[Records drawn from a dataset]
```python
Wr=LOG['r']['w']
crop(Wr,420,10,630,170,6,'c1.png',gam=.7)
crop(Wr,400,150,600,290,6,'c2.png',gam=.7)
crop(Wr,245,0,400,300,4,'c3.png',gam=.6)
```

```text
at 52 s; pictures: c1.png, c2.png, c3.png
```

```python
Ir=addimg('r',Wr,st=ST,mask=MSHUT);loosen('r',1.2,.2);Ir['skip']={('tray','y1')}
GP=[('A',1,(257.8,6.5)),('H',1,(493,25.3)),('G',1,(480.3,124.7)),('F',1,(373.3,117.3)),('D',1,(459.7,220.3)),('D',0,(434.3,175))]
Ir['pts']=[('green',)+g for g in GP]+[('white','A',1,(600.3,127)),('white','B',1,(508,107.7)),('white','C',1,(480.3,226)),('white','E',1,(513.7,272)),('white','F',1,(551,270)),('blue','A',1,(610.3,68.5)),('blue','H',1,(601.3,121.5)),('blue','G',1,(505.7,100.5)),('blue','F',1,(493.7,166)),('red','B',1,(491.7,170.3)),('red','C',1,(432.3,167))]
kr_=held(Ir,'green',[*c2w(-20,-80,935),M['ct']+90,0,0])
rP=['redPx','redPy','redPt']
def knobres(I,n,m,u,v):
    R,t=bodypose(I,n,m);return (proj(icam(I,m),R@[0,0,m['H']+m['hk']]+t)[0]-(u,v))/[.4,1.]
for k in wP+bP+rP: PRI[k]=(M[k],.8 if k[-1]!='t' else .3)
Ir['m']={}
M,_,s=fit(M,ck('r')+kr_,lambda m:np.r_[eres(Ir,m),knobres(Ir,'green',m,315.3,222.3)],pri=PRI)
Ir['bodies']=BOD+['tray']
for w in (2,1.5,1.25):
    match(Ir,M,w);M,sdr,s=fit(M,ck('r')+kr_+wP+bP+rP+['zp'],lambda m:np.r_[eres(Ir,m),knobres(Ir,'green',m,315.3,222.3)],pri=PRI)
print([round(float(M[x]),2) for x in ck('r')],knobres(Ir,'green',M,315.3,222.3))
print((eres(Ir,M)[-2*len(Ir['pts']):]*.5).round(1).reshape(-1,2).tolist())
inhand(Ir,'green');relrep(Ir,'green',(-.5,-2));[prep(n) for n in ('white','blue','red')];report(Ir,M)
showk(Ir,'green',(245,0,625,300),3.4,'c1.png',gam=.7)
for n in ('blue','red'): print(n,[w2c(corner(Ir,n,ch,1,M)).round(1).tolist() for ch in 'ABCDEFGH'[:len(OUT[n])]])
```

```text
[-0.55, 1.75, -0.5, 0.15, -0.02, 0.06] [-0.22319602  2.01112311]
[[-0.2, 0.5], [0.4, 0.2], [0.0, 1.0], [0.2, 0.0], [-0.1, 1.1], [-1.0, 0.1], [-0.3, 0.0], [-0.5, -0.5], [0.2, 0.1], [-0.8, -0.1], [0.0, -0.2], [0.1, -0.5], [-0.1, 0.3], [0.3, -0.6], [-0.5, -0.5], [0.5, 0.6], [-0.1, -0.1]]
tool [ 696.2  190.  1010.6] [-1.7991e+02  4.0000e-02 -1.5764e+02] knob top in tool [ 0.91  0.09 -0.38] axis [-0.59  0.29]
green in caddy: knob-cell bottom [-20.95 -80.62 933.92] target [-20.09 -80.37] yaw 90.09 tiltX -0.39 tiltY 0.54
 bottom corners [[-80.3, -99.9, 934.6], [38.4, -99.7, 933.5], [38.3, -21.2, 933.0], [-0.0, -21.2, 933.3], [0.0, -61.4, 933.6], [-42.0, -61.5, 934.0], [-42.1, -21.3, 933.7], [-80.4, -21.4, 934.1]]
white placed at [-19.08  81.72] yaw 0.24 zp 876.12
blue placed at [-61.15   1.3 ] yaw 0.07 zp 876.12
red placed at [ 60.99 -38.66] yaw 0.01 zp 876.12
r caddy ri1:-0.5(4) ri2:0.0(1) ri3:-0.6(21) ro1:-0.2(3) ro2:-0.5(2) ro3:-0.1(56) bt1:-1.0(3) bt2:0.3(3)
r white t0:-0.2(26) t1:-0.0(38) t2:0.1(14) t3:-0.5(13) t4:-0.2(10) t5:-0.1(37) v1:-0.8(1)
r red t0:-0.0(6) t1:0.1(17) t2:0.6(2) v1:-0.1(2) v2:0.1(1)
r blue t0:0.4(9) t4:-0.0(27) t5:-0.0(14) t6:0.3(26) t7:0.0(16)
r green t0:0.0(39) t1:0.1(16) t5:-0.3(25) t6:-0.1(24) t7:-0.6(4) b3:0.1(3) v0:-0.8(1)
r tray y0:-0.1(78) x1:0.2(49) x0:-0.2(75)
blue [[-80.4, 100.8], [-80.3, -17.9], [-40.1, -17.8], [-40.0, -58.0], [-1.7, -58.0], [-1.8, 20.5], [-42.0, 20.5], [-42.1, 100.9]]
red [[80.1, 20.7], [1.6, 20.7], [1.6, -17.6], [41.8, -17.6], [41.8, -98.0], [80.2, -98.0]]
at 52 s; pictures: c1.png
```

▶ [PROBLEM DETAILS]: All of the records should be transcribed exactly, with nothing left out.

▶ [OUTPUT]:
```python
Wr=LOG['r']['w']
crop(Wr,420,10,630,170,6,'c1.png',gam=.7)
crop(Wr,400,150,600,290,6,'c2.png',gam=.7)
crop(Wr,245,0,400,300,4,'c3.png',gam=.6)
```

```text
at 52 s; pictures: c1.png, c2.png, c3.png
```

```python
Ir=addimg('r',Wr,st=ST,mask=MSHUT);loosen('r',1.2,.2);Ir['skip']={('tray','y1')}
GP=[('A',1,(257.8,6.5)),('H',1,(493,25.3)),('G',1,(480.3,124.7)),('F',1,(373.3,117.3)),('D',1,(459.7,220.3)),('D',0,(434.3,175))]
Ir['pts']=[('green',)+g for g in GP]+[('white','A',1,(600.3,127)),('white','B',1,(508,107.7)),('white','C',1,(480.3,226)),('white','E',1,(513.7,272)),('white','F',1,(551,270)),('blue','A',1,(610.3,68.5)),('blue','H',1,(601.3,121.5)),('blue','G',1,(505.7,100.5)),('blue','F',1,(493.7,166)),('red','B',1,(491.7,170.3)),('red','C',1,(432.3,167))]
kr_=held(Ir,'green',[*c2w(-20,-80,935),M['ct']+90,0,0])
rP=['redPx','redPy','redPt']
def knobres(I,n,m,u,v):
    R,t=bodypose(I,n,m);return (proj(icam(I,m),R@[0,0,m['H']+m['hk']]+t)[0]-(u,v))/[.4,1.]
for k in wP+bP+rP: PRI[k]=(M[k],.8 if k[-1]!='t' else .3)
Ir['m']={}
M,_,s=fit(M,ck('r')+kr_,lambda m:np.r_[eres(Ir,m),knobres(Ir,'green',m,315.3,222.3)],pri=PRI)
Ir['bodies']=BOD+['tray']
for w in (2,1.5,1.25):
    match(Ir,M,w);M,sdr,s=fit(M,ck('r')+kr_+wP+bP+rP+['zp'],lambda m:np.r_[eres(Ir,m),knobres(Ir,'green',m,315.3,222.3)],pri=PRI)
print([round(float(M[x]),2) for x in ck('r')],knobres(Ir,'green',M,315.3,222.3))
print((eres(Ir,M)[-2*len(Ir['pts']):]*.5).round(1).reshape(-1,2).tolist())
inhand(Ir,'green');relrep(Ir,'green',(-.5,-2));[prep(n) for n in ('white','blue','red')];report(Ir,M)
showk(Ir,'green',(245,0,625,300),3.4,'c1.png',gam=.7)
for n in ('blue','red'): print(n,[w2c(corner(Ir,n,ch,1,M)).round(1).tolist() for ch in 'ABCDEFGH'[:len(OUT[n])]])
```

```text
[-0.55, 1.75, -0.5, 0.15, -0.02, 0.06] [-0.22319602  2.01112311]
[[-0.2, 0.5], [0.4, 0.2], [0.0, 1.0], [0.2, 0.0], [-0.1, 1.1], [-1.0, 0.1], [-0.3, 0.0], [-0.5, -0.5], [0.2, 0.1], [-0.8, -0.1], [0.0, -0.2], [0.1, -0.5], [-0.1, 0.3], [0.3, -0.6], [-0.5, -0.5], [0.5, 0.6], [-0.1, -0.1]]
tool [ 696.2  190.  1010.6] [-1.7991e+02  4.0000e-02 -1.5764e+02] knob top in tool [ 0.91  0.09 -0.38] axis [-0.59  0.29]
green in caddy: knob-cell bottom [-20.95 -80.62 933.92] target [-20.09 -80.37] yaw 90.09 tiltX -0.39 tiltY 0.54
 bottom corners [[-80.3, -99.9, 934.6], [38.4, -99.7, 933.5], [38.3, -21.2, 933.0], [-0.0, -21.2, 933.3], [0.0, -61.4, 933.6], [-42.0, -61.5, 934.0], [-42.1, -21.3, 933.7], [-80.4, -21.4, 934.1]]
white placed at [-19.08  81.72] yaw 0.24 zp 876.12
blue placed at [-61.15   1.3 ] yaw 0.07 zp 876.12
red placed at [ 60.99 -38.66] yaw 0.01 zp 876.12
r caddy ri1:-0.5(4) ri2:0.0(1) ri3:-0.6(21) ro1:-0.2(3) ro2:-0.5(2) ro3:-0.1(56) bt1:-1.0(3) bt2:0.3(3)
r white t0:-0.2(26) t1:-0.0(38) t2:0.1(14) t3:-0.5(13) t4:-0.2(10) t5:-0.1(37) v1:-0.8(1)
r red t0:-0.0(6) t1:0.1(17) t2:0.6(2) v1:-0.1(2) v2:0.1(1)
r blue t0:0.4(9) t4:-0.0(27) t5:-0.0(14) t6:0.3(26) t7:0.0(16)
r green t0:0.0(39) t1:0.1(16) t5:-0.3(25) t6:-0.1(24) t7:-0.6(4) b3:0.1(3) v0:-0.8(1)
r tray y0:-0.1(78) x1:0.2(49) x0:-0.2(75)
blue [[-80.4, 100.8], [-80.3, -17.9], [-40.1, -17.8], [-40.0, -58.0], [-1.7, -58.0], [-1.8, 20.5], [-42.0, 20.5], [-42.1, 100.9]]
red [[80.1, 20.7], [1.6, 20.7], [1.6, -17.6], [41.8, -17.6], [41.8, -98.0], [80.2, -98.0]]
at 52 s; pictures: c1.png
```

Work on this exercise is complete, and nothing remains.